Review of Gravity

Gravity (2013)
8/10
A jaw-dropping story about the human spirit and the will to survive
19 October 2013
Gravity is a movie about trying to survive an impossible situation, and its filmmakers do something almost as difficult: Create a Hollywood blockbuster that's so original and eye-popping, it causes the collective jaw of jaded moviegoers to drop.

This thriller about two astronauts stranded after a disaster in space is so harrowing, because its visuals are so believable. It's the rare movie where the effects are so convincing; you forget they are effects at all.

In this day and age when every DVD seems to come with a whole batch of behind-the-scenes documentaries, most savvy moviegoers can spot the tricks of the trade and know how most cinematic illusions are achieved. So, it's enormously refreshing to watch a movie that is wall-to-wall special effects and not be able to discern any of its secrets. Director Alfonso Cuaron is known as an innovative filmmaker (any movie buff who has not seen Children of Men needs to stop what they're doing this instant and go see it). With this film, he devised a whole new bag of tricks to get the movie from script to screen. (One hint: Cuaron reportedly dangled the actors from wires inside a cube of LED lights. I can't begin to fathom how that translated into what you see on film – and I'm not sure if I want to know.) The result is a movie that demands to be seen not only in a theater, but in IMAX 3D. Splurge for the more expensive ticket – it's worth it.

As it has often been said, the most spectacular effects are worthless if they're not used to tell a compelling story. Cuaron knows the audience must be invested in the characters. Having two likable stars -- Sandra Bullock and George Clooney -- helps accomplish that aim, as does a script that fleshes out their personae, albeit through some clumsy exposition. Clooney and Bullock are the only actors with speaking parts whose faces appear on screen, but they both have such natural charisma, they are all we really need to see. One other key character is heard but not seen: Ed Harris, in a clever bit of casting, reprises his Apollo 13 role as the voice of mission control. (Apparently, it's a law in Hollywood that you can't make a realistic movie about the space program without the star of The Right Stuff being involved in some way.) The character moments are sprinkled into a story that unfolds at breakneck pace in near real time. At a concise 91 minutes, the movie is perfectly structured and a model of narrative efficiency. Bullock's character barely gets a chance to catch her breath, and neither does the audience.

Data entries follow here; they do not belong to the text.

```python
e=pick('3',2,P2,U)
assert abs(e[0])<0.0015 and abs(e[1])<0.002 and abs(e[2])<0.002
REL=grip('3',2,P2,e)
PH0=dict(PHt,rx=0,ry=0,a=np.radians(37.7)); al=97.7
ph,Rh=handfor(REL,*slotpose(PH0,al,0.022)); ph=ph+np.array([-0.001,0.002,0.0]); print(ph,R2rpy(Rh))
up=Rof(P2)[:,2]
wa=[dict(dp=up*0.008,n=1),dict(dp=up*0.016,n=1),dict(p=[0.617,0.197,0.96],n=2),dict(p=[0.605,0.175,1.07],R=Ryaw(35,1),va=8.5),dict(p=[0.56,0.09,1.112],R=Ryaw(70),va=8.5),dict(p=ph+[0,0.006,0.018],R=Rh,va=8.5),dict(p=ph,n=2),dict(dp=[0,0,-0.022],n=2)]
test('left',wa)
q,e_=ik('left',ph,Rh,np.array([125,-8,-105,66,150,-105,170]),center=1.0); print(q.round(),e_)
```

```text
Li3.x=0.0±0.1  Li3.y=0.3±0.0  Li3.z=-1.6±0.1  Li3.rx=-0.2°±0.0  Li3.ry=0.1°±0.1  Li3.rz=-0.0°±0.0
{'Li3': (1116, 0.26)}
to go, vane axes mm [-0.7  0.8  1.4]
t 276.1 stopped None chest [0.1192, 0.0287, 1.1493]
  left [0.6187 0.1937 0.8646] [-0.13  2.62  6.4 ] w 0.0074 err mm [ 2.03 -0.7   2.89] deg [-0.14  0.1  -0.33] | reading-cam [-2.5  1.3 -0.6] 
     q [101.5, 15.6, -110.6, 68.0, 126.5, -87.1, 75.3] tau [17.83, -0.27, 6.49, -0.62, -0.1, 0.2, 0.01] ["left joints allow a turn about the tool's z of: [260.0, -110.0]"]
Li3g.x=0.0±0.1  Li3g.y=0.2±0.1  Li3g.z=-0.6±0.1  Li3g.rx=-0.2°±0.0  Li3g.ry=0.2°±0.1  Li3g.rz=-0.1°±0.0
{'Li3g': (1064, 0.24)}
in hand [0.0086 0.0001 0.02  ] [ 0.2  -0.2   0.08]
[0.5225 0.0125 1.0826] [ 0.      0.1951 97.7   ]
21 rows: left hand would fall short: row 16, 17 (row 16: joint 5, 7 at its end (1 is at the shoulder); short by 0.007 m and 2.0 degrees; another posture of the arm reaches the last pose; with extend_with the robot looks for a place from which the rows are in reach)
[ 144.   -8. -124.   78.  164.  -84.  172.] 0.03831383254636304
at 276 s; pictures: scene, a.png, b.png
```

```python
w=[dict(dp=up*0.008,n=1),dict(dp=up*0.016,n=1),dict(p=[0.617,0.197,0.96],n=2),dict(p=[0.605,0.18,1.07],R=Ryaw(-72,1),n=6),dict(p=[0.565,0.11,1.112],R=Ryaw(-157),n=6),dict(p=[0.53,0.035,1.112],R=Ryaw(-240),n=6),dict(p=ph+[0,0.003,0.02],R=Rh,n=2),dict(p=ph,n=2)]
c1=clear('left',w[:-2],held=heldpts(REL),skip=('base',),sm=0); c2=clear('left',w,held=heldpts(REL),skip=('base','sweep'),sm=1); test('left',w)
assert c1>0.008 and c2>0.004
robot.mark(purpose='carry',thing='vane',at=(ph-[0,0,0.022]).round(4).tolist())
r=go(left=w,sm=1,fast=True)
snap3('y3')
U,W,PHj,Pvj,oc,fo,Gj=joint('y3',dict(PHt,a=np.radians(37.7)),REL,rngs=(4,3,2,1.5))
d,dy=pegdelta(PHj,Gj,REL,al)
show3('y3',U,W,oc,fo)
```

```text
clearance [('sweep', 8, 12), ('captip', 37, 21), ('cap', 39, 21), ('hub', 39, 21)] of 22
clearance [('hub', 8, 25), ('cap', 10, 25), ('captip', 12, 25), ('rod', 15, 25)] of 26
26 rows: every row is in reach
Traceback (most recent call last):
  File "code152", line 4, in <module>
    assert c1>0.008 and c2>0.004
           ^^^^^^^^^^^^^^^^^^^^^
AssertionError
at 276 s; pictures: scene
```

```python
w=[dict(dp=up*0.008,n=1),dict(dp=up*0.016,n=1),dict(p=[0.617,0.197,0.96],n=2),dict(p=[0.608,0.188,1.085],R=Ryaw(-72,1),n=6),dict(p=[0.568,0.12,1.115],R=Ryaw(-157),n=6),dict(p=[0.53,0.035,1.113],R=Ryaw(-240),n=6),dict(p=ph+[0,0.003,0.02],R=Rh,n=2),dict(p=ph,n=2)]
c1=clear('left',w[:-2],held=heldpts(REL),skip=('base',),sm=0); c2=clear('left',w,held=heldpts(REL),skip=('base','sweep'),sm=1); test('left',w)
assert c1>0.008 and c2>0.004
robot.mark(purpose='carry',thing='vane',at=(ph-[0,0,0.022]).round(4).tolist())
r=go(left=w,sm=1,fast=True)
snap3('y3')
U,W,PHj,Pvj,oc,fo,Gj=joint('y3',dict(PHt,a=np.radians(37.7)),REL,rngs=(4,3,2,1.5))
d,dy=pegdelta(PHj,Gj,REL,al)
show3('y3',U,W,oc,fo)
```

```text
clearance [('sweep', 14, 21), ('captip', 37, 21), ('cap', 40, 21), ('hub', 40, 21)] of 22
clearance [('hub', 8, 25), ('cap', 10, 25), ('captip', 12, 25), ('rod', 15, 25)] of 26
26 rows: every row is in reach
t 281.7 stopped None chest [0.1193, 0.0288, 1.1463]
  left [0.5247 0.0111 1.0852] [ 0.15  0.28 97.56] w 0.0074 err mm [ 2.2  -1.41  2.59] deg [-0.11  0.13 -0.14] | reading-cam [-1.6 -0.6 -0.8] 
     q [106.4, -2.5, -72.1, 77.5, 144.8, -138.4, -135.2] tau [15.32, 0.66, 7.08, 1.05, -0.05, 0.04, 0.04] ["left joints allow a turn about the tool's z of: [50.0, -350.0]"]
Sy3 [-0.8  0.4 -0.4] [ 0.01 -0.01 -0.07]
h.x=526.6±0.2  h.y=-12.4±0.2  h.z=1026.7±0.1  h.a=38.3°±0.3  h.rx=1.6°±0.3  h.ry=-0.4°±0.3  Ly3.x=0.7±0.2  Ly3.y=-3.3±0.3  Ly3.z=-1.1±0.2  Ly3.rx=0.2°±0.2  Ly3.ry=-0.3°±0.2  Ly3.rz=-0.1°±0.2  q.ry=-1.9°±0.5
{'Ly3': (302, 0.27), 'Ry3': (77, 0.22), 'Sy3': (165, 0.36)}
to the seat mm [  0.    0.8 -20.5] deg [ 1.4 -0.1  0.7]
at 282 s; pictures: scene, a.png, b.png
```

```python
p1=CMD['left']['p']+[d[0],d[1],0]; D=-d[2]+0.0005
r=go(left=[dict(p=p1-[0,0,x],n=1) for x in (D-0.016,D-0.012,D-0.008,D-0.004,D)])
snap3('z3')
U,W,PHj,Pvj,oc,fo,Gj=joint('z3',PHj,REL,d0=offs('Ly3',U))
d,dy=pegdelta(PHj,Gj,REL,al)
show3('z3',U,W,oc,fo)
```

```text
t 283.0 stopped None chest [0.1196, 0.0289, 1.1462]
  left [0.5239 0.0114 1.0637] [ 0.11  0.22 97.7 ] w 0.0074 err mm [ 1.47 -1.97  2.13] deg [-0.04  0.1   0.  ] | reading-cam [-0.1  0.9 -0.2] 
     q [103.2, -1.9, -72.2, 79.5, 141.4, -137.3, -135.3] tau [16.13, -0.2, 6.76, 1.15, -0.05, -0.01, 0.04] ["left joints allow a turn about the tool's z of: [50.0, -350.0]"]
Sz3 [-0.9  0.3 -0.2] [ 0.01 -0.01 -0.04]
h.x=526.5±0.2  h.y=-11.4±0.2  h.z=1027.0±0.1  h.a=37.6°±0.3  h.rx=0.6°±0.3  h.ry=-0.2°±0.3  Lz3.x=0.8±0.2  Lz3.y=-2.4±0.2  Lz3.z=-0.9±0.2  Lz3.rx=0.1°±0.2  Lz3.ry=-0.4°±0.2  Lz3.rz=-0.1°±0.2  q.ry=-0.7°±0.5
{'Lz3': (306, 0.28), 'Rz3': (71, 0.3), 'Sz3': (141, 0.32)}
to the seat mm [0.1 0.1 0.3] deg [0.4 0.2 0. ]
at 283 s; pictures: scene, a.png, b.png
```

Gravity is not without it flaws, however. Despite the movie's extremely realistic look, it contains a payload bay's worth of scientific inaccuracies. (Allow me to go all Space Geek on you for a moment.) Beyond the obvious fact the space shuttles are all currently residing in museums and that one of the other spacecraft depicted in the movie does not yet exist – there are other glaring problems. According to this movie, every man made object orbiting the earth is at the same altitude and latitude. (Fact: They're not.) Some basic laws of physics also apparently don't apply in this film's universe. (I could go on, but I won't.) The movie's accurate depiction of spaceflight, though, is less important than its emotional genuineness. It's a story about the human spirit and the will to survive. Bullock's character, a space rookie, was a doctor in her earthbound life and her backstory is a tragic one. For her, venturing to space is a way of escaping her pain. But in facing death, she discovers a newfound desire to live. It's an inspiring portrayal in a movie that is itself an inspiring artistic achievement.